Currently, systemic failure to meet the statewide expenditure target is addressed by authorizing the HPC to mandate the development of a performance improvement plan that aims to fix the ails of larger health care entities.  As presently defined, a “health care entity” that is subject to expenditure enforcement methods must serve larger populations and maintain larger revenues.  Focusing performance improvement efforts on such entities is appropriate, as cost growth is less variable, and it is that stability that makes expenditure targets more appropriate for them.  Regardless of the target of the enforcement, the mechanism must also serve the purpose of the mandate.  The Medical Society believes that the current law provides such a mechanism in the performance improvement plans, which force entities to investigate issues, diagnose problems, and develop plans to improve their financial performance.  This approach is far less punitive than financial penalties in that it keeps an eye toward improvement rather than punishment. 

Consequently, the Medical Society opposes placing the HPC into an enforcement role, levying financial penalties as a first-level punishment, and broadening the definition of ‘health care entity.’  These changes, when taken together, pose substantial challenges to physicians and small practices regarding the sustainability of practice and managing the growth or other development of their practices.   

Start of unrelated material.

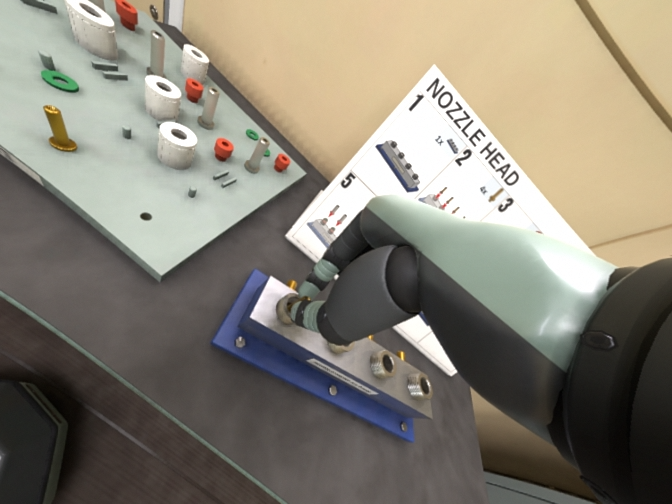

The Medical Society commends the Governor on his steadfast dedication to health care cost containment and greatly appreciates the opportunity to provide comment on this comprehensive, thoughtful legislation.  We look forward to continuing to engage with the legislature and other key stakeholders to find the best path forward to constrain health care costs and promote a system that continues to provide high-quality care for the patients of the Commonwealth.